The ‘Clerk’s Group’ consist on this CD of four men and two women with no sopranos; they perform these motets, indeed the entire CD, a capella. Van Neval opts for some instrumental participation. Both approaches work and are impressive in their own ways. Unaccompanied ‘Vasilissa ergo’ sounds bright and young and joyous. With sackbuts playing the men’s parts it has nobility and a sense of occasion.

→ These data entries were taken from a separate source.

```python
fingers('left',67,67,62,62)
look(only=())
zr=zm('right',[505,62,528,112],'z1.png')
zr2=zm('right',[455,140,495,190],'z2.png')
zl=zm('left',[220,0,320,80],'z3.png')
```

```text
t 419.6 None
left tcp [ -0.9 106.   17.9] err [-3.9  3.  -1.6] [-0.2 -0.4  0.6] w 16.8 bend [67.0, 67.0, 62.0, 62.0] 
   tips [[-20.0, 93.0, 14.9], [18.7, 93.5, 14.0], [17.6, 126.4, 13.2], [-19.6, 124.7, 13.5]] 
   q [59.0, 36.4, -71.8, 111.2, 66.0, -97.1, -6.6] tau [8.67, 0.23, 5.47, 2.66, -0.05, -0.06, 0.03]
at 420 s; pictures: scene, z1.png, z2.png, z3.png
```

The rest of this CD is worth investigation and is always beautifully done. In fact I think that in the three discs ‘The Clerk’s Group’ have made for Signum they are at their most consistently good. (I could heartily recommend their disc of Machaut isorhythmic motets on Signum D011) The balance of light and dark in this music is important. A light touch in the top part as the lyrical lines weave and echo across the text and a creamy dark quality to the sustained lines in the tenors and basses. These are carried off with character and understanding.

At the top of this review I mention paired Mass movements. The 1420s and 1430s were not quite yet a time when composers produced complete Mass cycles, although Machaut had done just that in the 1360s. Generally a Gloria and Credo would go together for example each with a similar head motif or opening melody or harmonic pattern. The booklet notes by Edward Wickham, which are too general, and comment only on some of the pieces do not mention this. Even a moment’s hearing of the opening of these movements will quickly give the listener an understanding of this technique. The Sanctus and Agnus are similarly linked.

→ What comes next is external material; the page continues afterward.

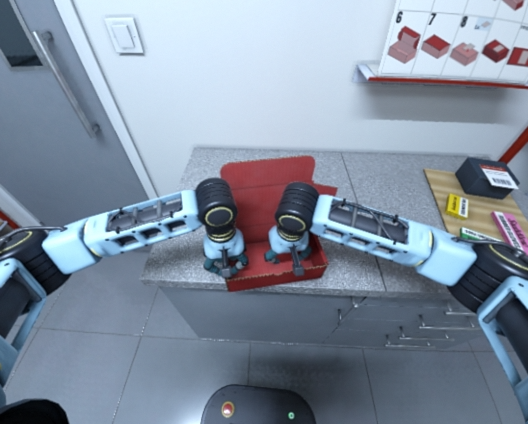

Of the other works ‘Inclita stella maris’ is an oddity. Its lower parts are untexted and apparently one is not even necessary, some groups would perform them instrumentally. Wickham has them sung to an unobtrusive vowel sound - a technique also employed by Gothic Voices. The text is passed between to top two lines in mensural canon, the effect of which is that neither part has the same rhythm but both have the same melody. The ‘Gloria Spiritus et alme’ is a Pentecostal troped text. The music seems to stretch back to an earlier generation and to me does not seem to sound like Dufay. There is also another work to ‘St.Sebastiane’ that is the free and flowing three-part motet ‘O beate Sebastiane’, which seems to be more like a song than a motet.

The variety in the work of any great composer is always a surprise. This CD brings us such surprises. If you have recordings of Dufay’s late, great Masses (for example ‘Ecce ancilla Domini’ on Virgin Veritas with the Ensemble Gilles Binchois 5 45050 2) then these young motets will appear to lack sobriety and decorum. But personally I prefer them to the more inward looking late Masses. On this CD they are given every chance to be appreciated as they were written on the original page.